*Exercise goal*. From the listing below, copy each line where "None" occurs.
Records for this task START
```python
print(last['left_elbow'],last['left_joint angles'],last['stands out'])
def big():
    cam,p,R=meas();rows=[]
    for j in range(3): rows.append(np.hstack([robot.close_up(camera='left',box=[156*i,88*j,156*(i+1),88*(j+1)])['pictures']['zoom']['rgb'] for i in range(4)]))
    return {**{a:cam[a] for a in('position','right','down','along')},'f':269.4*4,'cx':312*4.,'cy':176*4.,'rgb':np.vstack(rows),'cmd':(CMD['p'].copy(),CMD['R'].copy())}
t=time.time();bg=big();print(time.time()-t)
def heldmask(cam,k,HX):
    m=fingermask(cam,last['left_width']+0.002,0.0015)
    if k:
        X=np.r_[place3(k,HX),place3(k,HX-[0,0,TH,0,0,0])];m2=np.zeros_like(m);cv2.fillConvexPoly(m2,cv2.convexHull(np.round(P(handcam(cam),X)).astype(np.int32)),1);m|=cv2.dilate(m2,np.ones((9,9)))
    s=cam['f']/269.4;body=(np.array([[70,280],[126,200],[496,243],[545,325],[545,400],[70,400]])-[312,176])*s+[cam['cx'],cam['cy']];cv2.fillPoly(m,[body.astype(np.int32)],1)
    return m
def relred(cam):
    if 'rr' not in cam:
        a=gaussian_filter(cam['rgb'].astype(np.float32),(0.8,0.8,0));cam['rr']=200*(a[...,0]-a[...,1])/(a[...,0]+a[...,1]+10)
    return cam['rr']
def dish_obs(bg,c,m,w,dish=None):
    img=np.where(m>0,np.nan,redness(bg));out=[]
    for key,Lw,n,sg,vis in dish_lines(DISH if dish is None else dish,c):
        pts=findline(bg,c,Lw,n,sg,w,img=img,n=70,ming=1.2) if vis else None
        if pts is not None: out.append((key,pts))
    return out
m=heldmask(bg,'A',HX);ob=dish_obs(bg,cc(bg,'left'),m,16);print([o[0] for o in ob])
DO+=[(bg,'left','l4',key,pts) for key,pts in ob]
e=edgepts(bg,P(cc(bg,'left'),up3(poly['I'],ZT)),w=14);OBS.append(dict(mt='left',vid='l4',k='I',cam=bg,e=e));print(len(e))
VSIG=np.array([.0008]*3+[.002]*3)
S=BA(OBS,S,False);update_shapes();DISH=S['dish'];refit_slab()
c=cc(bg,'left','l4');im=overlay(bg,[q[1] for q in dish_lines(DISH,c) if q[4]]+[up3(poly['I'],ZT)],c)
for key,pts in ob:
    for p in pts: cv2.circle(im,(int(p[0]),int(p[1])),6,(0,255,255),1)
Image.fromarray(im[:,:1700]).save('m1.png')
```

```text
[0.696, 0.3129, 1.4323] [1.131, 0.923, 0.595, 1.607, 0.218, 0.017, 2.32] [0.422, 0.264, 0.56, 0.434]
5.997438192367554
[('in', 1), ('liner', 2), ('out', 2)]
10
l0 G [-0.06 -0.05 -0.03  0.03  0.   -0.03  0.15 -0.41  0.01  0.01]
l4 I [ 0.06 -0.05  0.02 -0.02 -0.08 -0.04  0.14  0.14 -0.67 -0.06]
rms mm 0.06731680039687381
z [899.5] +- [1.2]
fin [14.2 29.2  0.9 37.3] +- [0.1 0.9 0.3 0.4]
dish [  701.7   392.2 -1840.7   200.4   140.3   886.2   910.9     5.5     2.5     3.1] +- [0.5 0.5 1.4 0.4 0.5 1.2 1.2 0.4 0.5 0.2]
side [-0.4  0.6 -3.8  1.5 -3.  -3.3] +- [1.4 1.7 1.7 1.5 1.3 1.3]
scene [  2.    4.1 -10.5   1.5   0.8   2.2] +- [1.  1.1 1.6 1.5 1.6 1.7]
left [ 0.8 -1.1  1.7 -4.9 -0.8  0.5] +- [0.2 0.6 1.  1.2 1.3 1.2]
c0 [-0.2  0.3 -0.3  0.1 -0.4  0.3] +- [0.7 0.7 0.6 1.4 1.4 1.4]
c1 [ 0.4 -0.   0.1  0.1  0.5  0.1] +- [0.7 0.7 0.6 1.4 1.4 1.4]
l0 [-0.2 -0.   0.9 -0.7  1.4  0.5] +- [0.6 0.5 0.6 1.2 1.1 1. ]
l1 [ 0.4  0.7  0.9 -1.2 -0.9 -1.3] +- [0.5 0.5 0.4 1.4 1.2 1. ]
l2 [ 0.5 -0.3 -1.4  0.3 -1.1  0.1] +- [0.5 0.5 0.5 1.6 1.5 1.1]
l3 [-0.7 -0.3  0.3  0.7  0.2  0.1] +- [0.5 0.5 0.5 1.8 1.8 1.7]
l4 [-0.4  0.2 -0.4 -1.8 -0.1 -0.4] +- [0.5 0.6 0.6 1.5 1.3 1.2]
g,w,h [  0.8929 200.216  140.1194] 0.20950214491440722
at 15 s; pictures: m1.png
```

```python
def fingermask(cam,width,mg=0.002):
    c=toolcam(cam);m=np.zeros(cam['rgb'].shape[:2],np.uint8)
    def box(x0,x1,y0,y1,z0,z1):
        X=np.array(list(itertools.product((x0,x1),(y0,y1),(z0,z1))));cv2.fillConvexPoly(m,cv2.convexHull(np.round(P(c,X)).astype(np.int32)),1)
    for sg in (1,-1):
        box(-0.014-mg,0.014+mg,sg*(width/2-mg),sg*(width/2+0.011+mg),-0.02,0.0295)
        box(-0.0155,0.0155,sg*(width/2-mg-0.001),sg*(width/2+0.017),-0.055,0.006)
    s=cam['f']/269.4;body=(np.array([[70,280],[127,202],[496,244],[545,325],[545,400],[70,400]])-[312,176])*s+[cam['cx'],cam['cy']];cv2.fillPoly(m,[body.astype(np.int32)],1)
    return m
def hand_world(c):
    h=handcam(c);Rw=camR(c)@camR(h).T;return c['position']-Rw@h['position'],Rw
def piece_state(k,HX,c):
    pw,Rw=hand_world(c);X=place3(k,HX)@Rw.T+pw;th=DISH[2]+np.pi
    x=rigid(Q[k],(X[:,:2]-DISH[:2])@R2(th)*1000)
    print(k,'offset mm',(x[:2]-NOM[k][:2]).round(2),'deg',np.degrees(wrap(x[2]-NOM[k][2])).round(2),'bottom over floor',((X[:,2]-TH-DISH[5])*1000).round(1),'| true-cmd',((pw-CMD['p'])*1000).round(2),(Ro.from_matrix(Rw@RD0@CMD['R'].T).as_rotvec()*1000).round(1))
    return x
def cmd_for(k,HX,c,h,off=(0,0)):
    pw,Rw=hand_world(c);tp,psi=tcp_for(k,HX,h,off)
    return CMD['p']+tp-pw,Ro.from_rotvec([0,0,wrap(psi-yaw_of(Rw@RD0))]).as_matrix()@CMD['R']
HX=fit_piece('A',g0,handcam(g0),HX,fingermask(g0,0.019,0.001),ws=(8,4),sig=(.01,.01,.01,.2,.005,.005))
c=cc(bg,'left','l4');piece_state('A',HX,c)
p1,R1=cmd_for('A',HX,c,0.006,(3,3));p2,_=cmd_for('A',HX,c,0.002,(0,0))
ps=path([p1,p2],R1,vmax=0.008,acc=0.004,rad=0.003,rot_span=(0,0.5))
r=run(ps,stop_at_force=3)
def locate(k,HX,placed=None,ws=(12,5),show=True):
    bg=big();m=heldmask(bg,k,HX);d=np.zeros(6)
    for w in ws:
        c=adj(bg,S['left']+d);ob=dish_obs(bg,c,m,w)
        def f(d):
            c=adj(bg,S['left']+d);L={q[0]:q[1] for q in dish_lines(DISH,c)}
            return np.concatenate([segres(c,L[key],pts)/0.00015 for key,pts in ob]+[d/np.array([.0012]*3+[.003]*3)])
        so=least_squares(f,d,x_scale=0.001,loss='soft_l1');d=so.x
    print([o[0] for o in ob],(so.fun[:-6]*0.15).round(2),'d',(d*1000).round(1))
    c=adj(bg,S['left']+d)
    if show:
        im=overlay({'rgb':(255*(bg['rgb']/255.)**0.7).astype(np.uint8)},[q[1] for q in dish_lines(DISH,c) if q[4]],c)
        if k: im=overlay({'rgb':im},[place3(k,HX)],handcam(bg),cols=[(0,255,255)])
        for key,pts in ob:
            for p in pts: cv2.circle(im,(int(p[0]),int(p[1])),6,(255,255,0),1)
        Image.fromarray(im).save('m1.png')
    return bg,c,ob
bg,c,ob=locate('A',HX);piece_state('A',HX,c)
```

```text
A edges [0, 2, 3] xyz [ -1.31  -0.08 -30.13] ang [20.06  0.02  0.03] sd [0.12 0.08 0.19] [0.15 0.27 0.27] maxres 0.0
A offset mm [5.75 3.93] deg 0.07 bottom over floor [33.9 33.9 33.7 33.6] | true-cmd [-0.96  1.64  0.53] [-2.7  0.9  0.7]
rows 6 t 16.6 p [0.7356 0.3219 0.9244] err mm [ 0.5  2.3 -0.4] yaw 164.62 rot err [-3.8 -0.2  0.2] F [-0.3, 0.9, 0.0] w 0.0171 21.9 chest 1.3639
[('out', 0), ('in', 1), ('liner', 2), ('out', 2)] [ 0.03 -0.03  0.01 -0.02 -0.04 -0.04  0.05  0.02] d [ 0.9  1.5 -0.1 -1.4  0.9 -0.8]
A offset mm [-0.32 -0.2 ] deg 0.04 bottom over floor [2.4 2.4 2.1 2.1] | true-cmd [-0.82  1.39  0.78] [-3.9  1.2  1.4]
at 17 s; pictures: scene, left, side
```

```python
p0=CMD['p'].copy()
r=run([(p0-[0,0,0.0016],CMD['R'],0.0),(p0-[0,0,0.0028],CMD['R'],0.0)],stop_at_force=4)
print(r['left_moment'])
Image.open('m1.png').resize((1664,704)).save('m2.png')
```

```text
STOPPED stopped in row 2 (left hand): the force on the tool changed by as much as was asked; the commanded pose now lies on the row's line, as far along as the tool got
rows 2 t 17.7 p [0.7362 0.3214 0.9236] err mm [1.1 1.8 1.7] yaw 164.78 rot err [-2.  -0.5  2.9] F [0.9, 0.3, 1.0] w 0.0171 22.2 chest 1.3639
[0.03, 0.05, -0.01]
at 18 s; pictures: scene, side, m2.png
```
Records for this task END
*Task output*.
def dish_obs(bg,c,m,w,dish=None):
    for key,Lw,n,sg,vis in dish_lines(DISH if dish is None else dish,c):
        pts=findline(bg,c,Lw,n,sg,w,img=img,n=70,ming=1.2) if vis else None
        if pts is not None: out.append((key,pts))
def locate(k,HX,placed=None,ws=(12,5),show=True):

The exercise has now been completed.